Humeyra Pamuk Jonathan Saul Maggie Fick
[ワシントン/ロンドン/ベイルート 5日 ロイター] - イスラエルがパレスチナ自治区ガザ南部でイスラム組織ハマスへの攻撃を再開するとともに、民間人の死者が急増しつつある。
これを受けバイデン米政権はイスラエルに対して、民間人の犠牲者を最小限にとどめるよう働きかけを強めている。ただ、武器支援の制限など、イスラエルに聞く耳を持たせるための「力ずく」の手段が行使される公算は、今のところ非常に小さい。
ハリス副大統領やブリンケン国務長官らの政権要職者は、ガザ南部でもっと攻撃目標を絞り込んで多数の民間人犠牲者を出さないよう、これまでも公式ルートではイスラエルに要請してきた。
ガザの保健当局によると、戦闘の一時停止期間が終わった1日から4日までに、イスラエルの空爆によりガザでは約900人が死亡。これはハマスがイスラエルを奇襲攻撃した10月7日からの4日間に発生したガザでの死者数にほぼ等しい。
それでも米政府は現在、イスラエル向け武器支援の実行を保留したり、イスラエルに厳しい非難を向けたりすることで、イスラエルの方針を変える手段とすることを否定している。2人の米政府当局者に理由を聞くと、水面下での働きかけが有効に作用しているからだという。
ある米政府高官は「われわれの行っていることが、イスラエルを動かしていると思う」と語り、ガザへの支援物資提供を拒否していたネタニヤフ首相が、1日200台近くのトラックによる物資搬入を認めたのがその一例で、これらは米国が脅したからではなく、外交的に強く呼びかけた結果だと説明した。
この高官が口を開く前の3日間、ガザ市民は空爆で生じたがれきから犠牲者の遺体を運び出す作業に追われ続けた。
しかし、同高官はイスラエル向けの武器支援を減らすのは重大なリスクを伴うと主張。「イスラエルへの支援を弱めれば、他の勢力が紛争に介入するのを助長するし、抑止効果が低下してイスラエルの敵を勇気づける」と述べた。
米国はイスラエルを揺るぎなく支持すると表明し、イスラエル政府は軍事戦略を修正してほしいという国際社会の要請には全く反応していないように見える。

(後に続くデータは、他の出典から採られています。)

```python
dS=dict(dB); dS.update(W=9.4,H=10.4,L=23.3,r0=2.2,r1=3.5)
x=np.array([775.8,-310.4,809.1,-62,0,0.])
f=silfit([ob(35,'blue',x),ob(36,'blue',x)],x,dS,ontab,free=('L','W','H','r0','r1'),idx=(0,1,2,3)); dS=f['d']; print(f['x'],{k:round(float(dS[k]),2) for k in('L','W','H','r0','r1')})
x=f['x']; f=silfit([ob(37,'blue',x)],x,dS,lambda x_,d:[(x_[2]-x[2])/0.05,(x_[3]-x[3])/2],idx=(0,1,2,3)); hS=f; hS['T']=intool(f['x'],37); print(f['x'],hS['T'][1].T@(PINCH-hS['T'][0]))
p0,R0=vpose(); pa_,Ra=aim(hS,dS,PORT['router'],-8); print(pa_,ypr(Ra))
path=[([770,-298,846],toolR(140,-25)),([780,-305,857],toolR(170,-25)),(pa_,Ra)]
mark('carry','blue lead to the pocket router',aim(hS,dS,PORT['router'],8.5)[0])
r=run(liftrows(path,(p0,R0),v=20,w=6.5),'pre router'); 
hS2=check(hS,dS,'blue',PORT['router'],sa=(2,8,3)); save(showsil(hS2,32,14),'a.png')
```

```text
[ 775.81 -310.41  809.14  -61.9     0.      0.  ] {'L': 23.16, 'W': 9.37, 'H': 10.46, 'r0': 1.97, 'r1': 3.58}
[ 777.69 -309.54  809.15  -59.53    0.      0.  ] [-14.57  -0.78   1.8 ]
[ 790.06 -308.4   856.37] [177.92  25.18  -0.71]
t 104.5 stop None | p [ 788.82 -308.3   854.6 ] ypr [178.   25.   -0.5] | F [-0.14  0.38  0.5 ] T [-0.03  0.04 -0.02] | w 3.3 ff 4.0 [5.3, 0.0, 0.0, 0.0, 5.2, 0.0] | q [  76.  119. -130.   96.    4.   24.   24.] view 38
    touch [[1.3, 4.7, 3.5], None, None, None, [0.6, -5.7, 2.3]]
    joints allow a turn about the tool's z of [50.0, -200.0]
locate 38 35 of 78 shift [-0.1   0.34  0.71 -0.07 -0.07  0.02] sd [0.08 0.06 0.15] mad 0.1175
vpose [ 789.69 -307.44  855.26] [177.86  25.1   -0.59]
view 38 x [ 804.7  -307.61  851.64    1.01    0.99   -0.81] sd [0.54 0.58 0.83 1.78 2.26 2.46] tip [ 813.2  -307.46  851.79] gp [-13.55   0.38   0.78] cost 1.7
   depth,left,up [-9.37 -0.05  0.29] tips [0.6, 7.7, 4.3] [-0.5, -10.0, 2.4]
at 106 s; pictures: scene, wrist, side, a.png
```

ネタニヤフ氏の外交顧問は先週、ロイターの取材に応じ、イスラエルに対する国際的な圧力についての質問には「首相は何もプレッシャーを感じていないと認めざるを得ない。われわれは軍事的な目標達成のためにできることは何でもやる」と改めて言い切った。
<大きな影響力>
米国は毎年、戦闘機からハマスの地下トンネルを破壊できるほどの強力な爆弾まで、イスラエルに総額38億ドルの軍事支援を行っている。バイデン政権はさらに議会に対して、140億ドルの追加支援承認を求めているところだ。
ザ・プロジェクト・オン・ミドルイースト・デモクラシーのセス・バインダー氏は、こうした支援によって米政府はイスラエルの戦争遂行に関して「大きな影響力」を持っており、特定装備の提供停止やさまざまな武器の補充延期などを通じてイスラエルに戦略と戦術の修正を強制できるのに、バイデン政権はそれを使うことに消極的な態度しか示していない、との見方を示した。
バイデン大統領に重くのしかかるのは、来年の米大統領選。イスラエル向け支援を削減すれば、再選に必要な親イスラエルの無党派層の票が逃げかねないという事情がある。
イスラエル政府の安全保障分野の高官の1人は、これまでのところ米国のイスラエル支持姿勢に変化はないと強調。「現段階では(共通の)理解と継続的な協力関係が存在している」と述べ、今後、米国の方針が変わるならば、イスラエルは作戦のスピードを加速させて迅速に目的を達成しなければならなくなると付け加えた。
<暗黙の了解>
イスラエルの複数の当局者は、ガザ南部で進めている軍事作戦において、戦闘地域から非戦闘員が避難するための時間を増やしているが、民間人の犠牲者をゼロにするとは約束できないと話している。
政府報道官は「われわれはハマスを壊滅させる作戦を続ける。この作戦について米国は、われわれに暗黙の了解を与えている」と述べ、ハマスが女性や子どもを人間の盾に使っているという従来のイスラエル側の主張を繰り返した。
1日にはイスラエル軍が、オンライン上に精密な区画地図を投稿し、ガザ南部のパレスチナ人が地中海沿岸やエジプト国境近くのラファに避難するよう指示。ただ、一部市民は、安全地帯と言われた場所も砲火にさらされ、犠牲者が生じたと訴えている。
サリバン米大統領補佐官(国家安全保障担当)は、イスラエルが安全地帯を攻撃しない方針を順守することを米国は期待すると語った。
もう1人の米政府高官によると、イスラエルが民間人の立ち入りを避けるべき地域をより丁寧に説明するようになったのは米国の圧力が効いているからで、米政府としてはイスラエルがガザ南部でより精密な攻撃を行うよう望んでいるという。
それでもイスラエルが、そうした米国の助言を本当に受け入れたと断言するのは時期尚早と言える。
人権団体ヒューマン・ライツ・ウオッチのオマル・シャキール氏は「全ての兆候や報道からは、イスラエルによる攻撃再開後に同じパターン、つまり人口密集地に大型爆弾投下と砲撃が行われている構図に変わりはないことがうかがえる」と述べた。